[Download] "Cardinal Red" by Ross Tarry * Book PDF Kindle ePub Free

eBook details
- Title: Cardinal Red
- Author : Ross Tarry
- Release Date : January 18, 2011
- Genre: Mysteries & Thrillers,Books,
- Pages : * pages
- Size : 217 KB
Description
Tuesday Afternoon
August 30
88 degrees, Humidity 92%
It was Tuesday, the end of August and muggier than hell. Everything steamed. I had taken my gun from the holster on my right hip and put it in the top right drawer of my desk, and rocked back in my swivel chair daydreaming, my fingers laced behind my head, my stockinged feet propped on the sill of my office window. The louvered blinds, the narrow, ivory colored plastic kind, were up. A broken yardstick held the bottom sash open, allowing in the street sounds and the stale smells of late summer. It was the kind of August day Mo would have loved. She would be in shorts, halter-top and floppy cotton hat, weeding her garden, or maybe pruning her roses, her tanned skin glistening with perspiration.
Sheās been gone nearly two years. Actually, one year and ten months to the day. Seems impossible. The deep-throated rise and fall of a siren of a fire apparatus came lethargically through the window on the heavy, damp air, growing louder with blasts of air horn as it crossed Division, then faded down Seventh Avenue.
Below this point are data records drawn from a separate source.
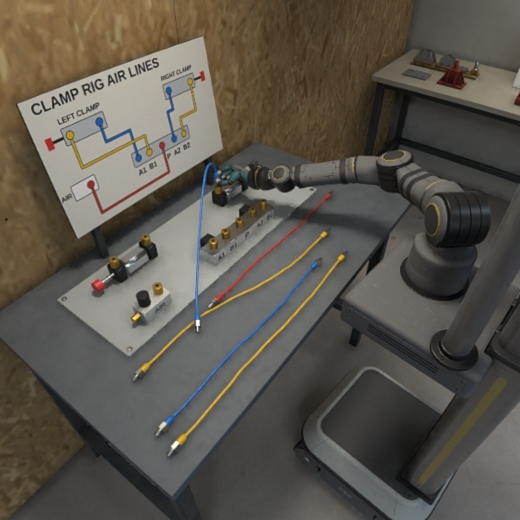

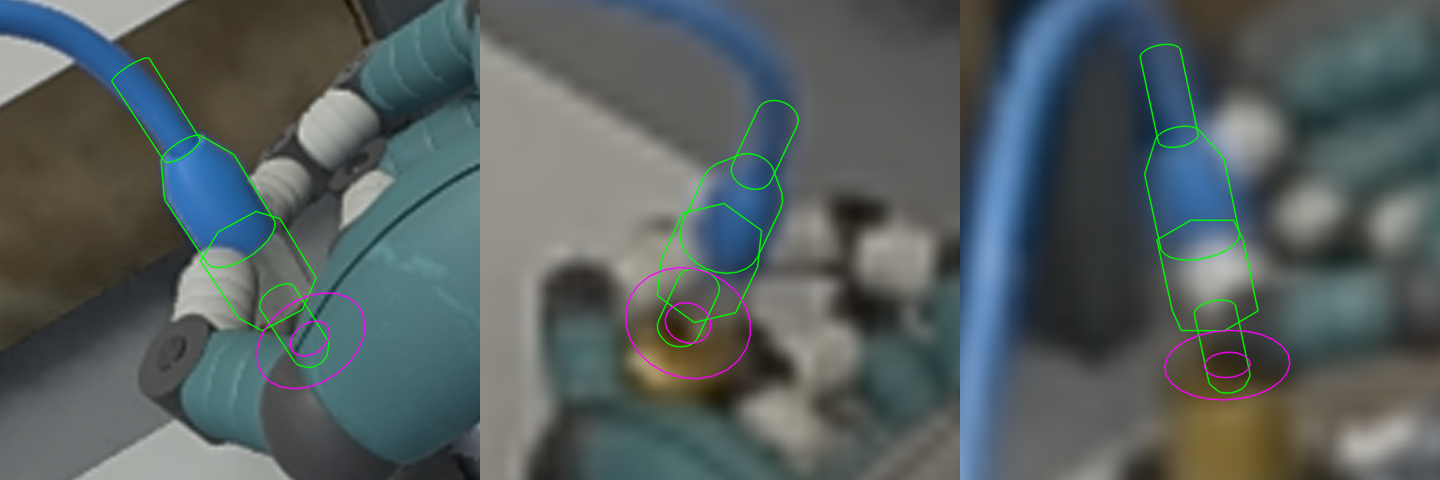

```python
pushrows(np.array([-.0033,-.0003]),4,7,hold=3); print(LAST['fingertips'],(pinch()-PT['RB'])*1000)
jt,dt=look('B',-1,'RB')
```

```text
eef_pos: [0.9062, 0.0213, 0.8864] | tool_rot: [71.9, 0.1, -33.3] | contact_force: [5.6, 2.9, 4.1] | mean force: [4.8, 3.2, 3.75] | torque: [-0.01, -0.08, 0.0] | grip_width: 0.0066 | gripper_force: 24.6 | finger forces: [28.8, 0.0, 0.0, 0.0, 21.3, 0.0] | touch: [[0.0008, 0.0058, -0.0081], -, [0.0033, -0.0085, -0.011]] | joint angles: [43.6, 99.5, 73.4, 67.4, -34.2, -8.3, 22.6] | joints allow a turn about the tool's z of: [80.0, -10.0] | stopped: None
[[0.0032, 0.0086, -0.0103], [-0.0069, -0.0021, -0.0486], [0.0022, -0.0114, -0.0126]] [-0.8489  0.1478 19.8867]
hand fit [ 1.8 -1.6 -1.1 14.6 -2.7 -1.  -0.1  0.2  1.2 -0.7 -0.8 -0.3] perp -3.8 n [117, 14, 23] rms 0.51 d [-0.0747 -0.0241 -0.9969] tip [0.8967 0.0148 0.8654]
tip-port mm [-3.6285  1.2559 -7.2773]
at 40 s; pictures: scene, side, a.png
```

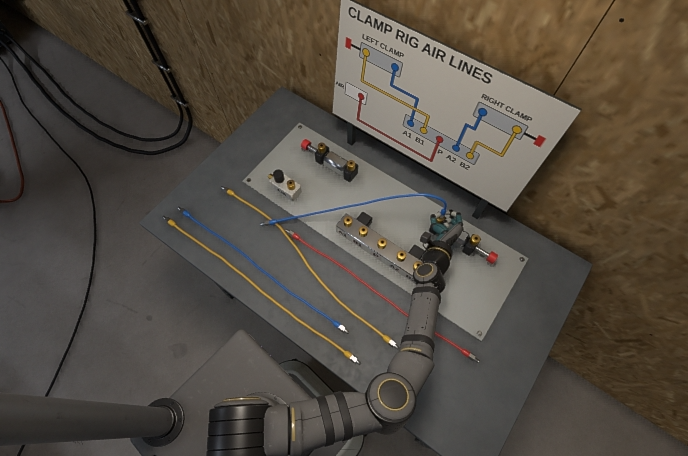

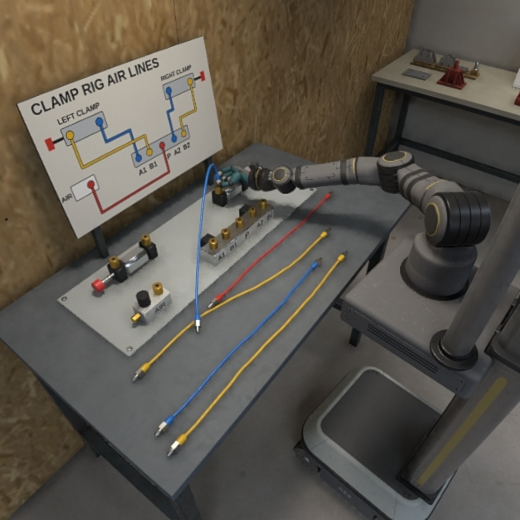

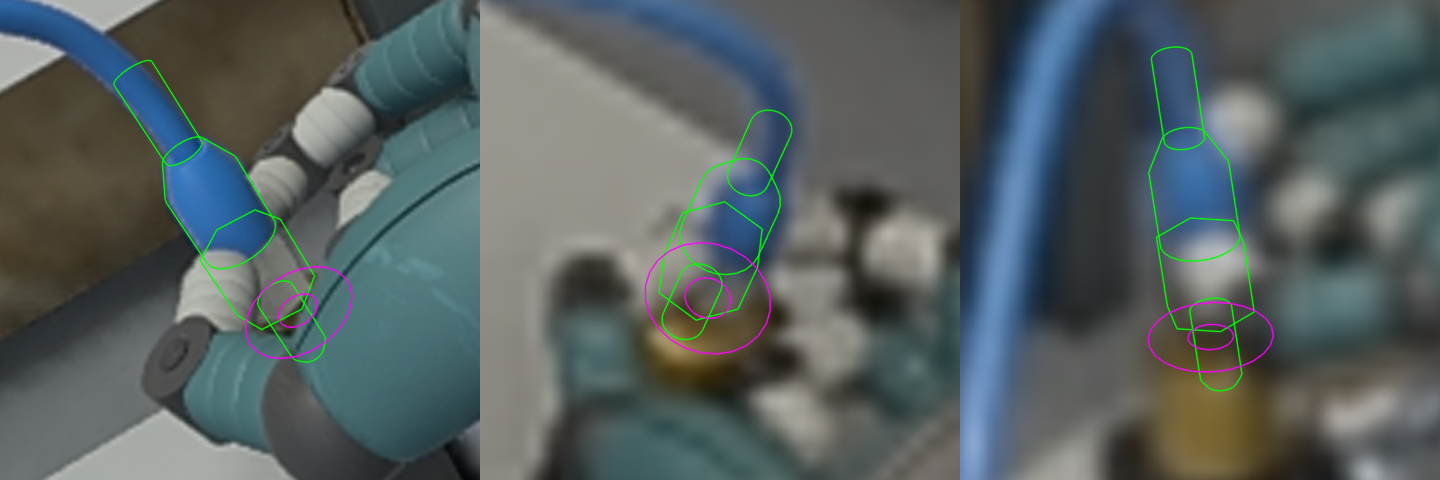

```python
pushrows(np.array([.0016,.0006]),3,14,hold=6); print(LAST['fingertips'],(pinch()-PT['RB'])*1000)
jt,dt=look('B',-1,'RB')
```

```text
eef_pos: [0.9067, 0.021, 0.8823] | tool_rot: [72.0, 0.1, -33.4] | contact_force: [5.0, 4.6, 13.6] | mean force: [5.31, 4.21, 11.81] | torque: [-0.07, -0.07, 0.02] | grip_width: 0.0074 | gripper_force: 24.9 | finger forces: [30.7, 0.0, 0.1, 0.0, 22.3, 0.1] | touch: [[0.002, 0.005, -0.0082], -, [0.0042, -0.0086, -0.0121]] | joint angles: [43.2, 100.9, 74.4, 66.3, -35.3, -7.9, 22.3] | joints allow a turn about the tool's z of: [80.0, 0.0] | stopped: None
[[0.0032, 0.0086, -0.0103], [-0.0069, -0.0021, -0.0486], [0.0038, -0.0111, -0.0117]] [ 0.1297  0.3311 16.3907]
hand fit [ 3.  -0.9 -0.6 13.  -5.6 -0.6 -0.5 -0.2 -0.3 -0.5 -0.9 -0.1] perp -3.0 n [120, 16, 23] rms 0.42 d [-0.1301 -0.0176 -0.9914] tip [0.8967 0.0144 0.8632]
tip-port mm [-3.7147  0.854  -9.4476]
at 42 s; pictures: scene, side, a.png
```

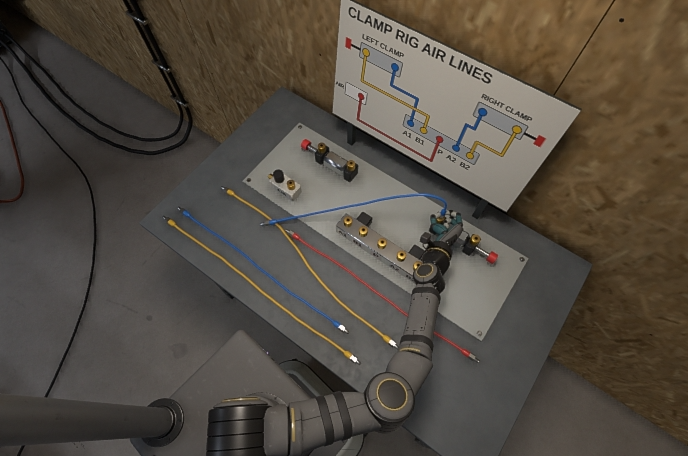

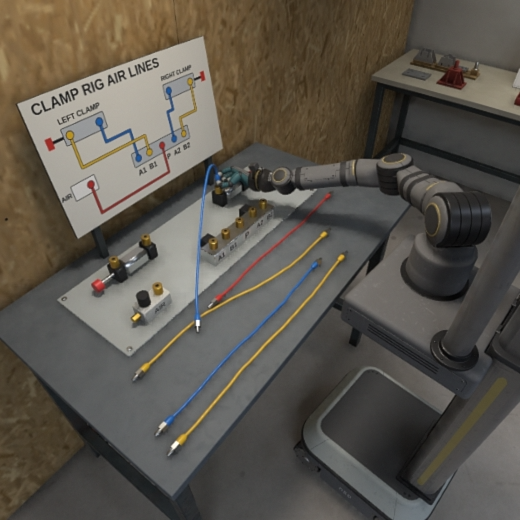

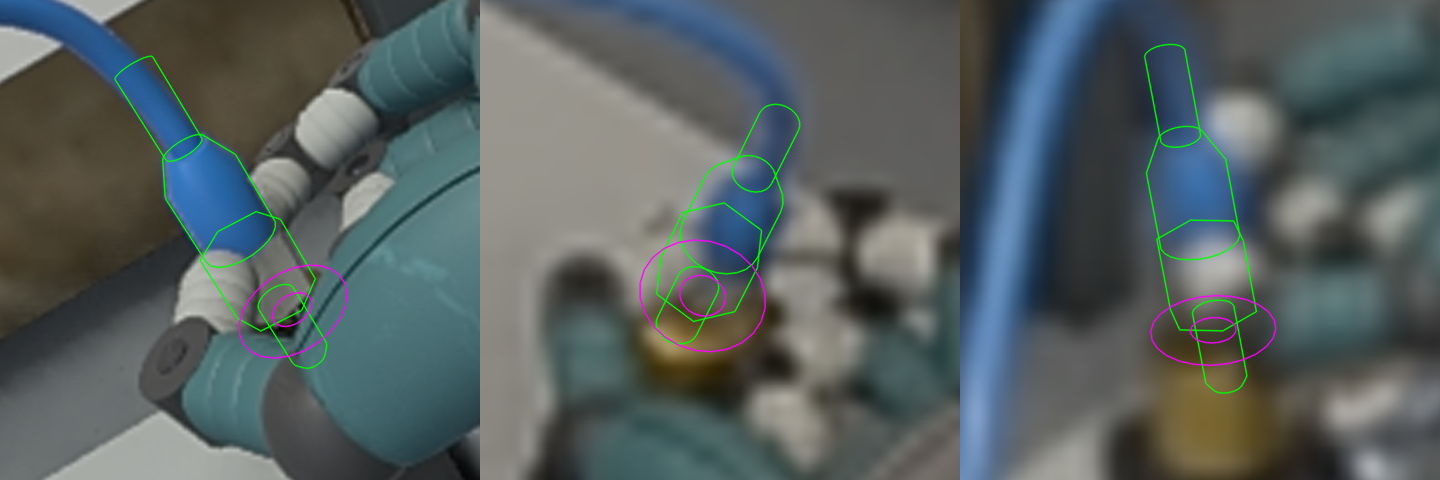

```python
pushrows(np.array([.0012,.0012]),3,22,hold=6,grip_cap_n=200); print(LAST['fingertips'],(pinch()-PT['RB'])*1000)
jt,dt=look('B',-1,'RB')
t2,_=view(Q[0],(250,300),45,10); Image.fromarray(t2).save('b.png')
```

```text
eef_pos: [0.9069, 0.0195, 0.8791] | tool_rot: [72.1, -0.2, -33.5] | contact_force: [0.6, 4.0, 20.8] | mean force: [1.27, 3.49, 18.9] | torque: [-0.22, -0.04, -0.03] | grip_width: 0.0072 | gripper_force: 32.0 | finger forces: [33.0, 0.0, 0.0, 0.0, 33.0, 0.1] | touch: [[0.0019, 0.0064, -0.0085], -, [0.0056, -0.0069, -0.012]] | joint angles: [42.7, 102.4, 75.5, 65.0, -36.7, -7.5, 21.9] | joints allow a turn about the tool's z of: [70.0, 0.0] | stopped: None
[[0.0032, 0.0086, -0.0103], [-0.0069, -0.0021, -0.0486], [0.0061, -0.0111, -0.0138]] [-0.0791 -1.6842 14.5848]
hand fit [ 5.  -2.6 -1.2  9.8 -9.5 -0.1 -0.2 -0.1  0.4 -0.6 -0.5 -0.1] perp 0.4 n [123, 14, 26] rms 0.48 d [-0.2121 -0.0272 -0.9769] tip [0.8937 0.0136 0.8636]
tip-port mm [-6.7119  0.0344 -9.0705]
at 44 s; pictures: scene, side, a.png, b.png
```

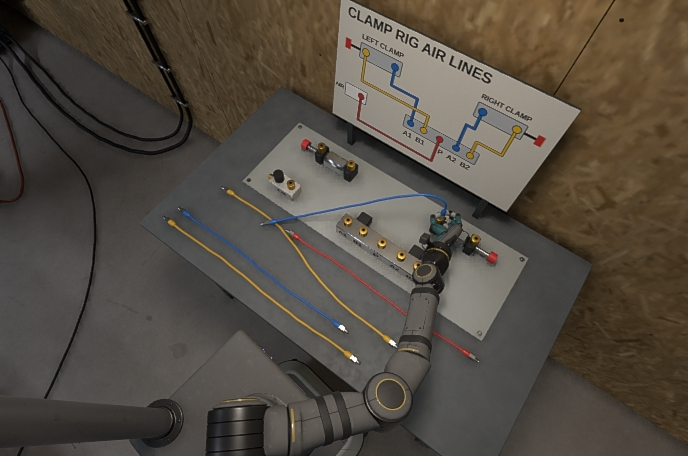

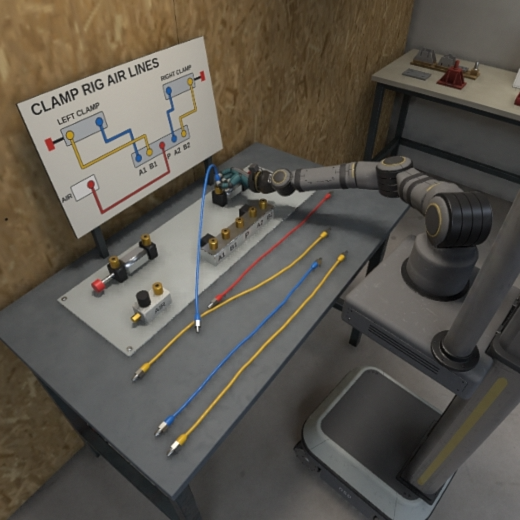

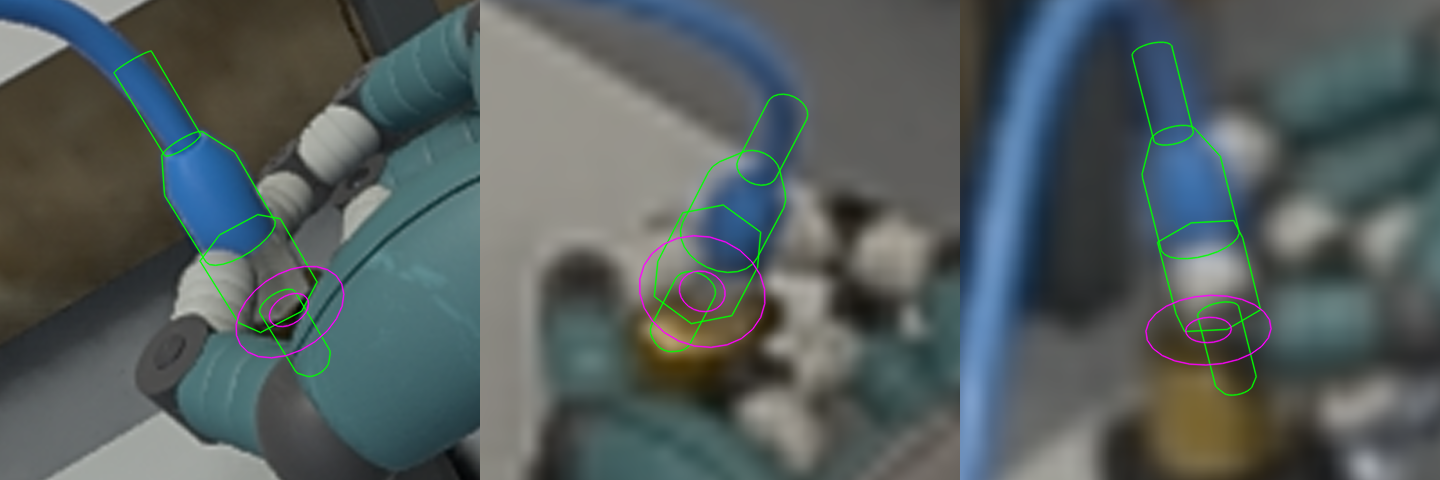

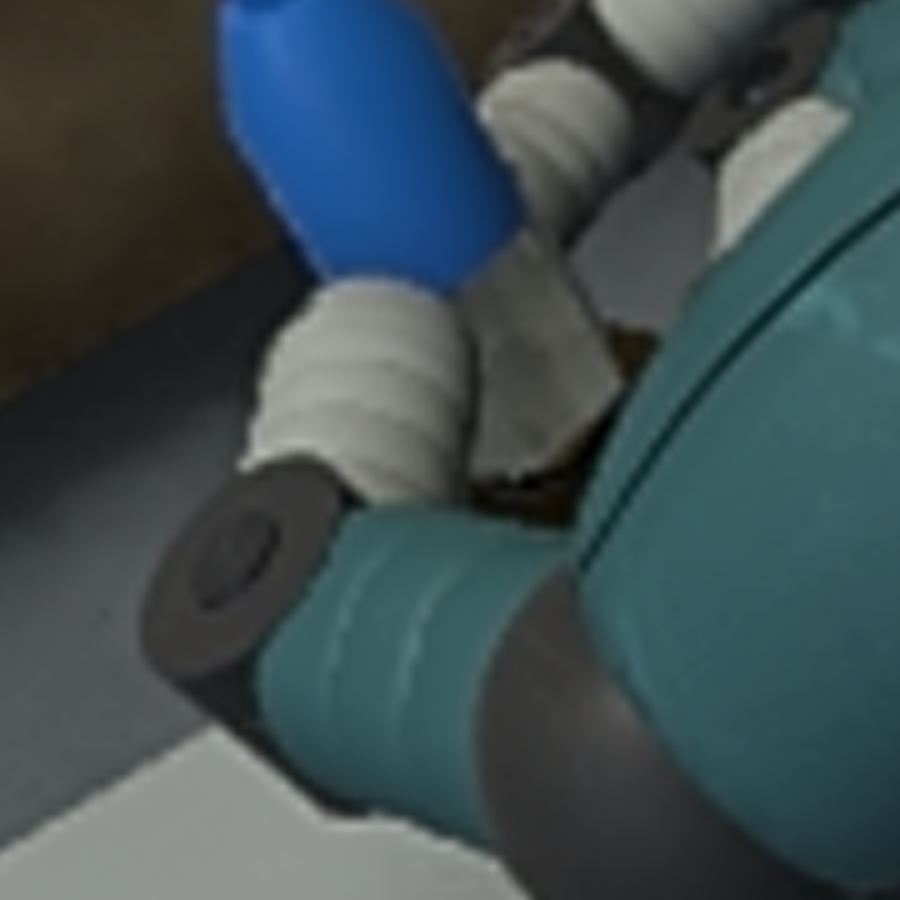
When youāre young, it seems the days, months, years just crawl by. For some time now, it seems the days flash past so fast that every evening I have to stop and think, where the hell did the day go? If Iād broached this with Mo, sheād have said it was because I hadnāt created any memorable memories. She was probably right. She was all about living life.
I sat quietly in the sound of the street traffic and the fading siren, with Mo as heavy in my thoughts as the sodden air. One would think Iād remember her last words, or at least the last conversation weād had before she died. There had been words, but as hard as I try I canāt seem to bring them to mind. Maybe itās a coping mechanism. I can see her though. As emaciated and dwindling as she was, she was still beautiful. But itās those damn other words I remember. I canāt seem to get them out of my mind. It was a late June evening. We were in the hospice atrium watching the sunset on one of her better days, when she was exceptionally lucid, between the morphine drips and the pain. āLaw enforcement canāt be a reason for being, Darling, find your reason and live it,ā she had said.
Weād had conversations like this before. She understood these things. I didnāt know anything else. Iād been a cop for thirty-two years. I needed more straight-forward concepts. But the words still haunt me.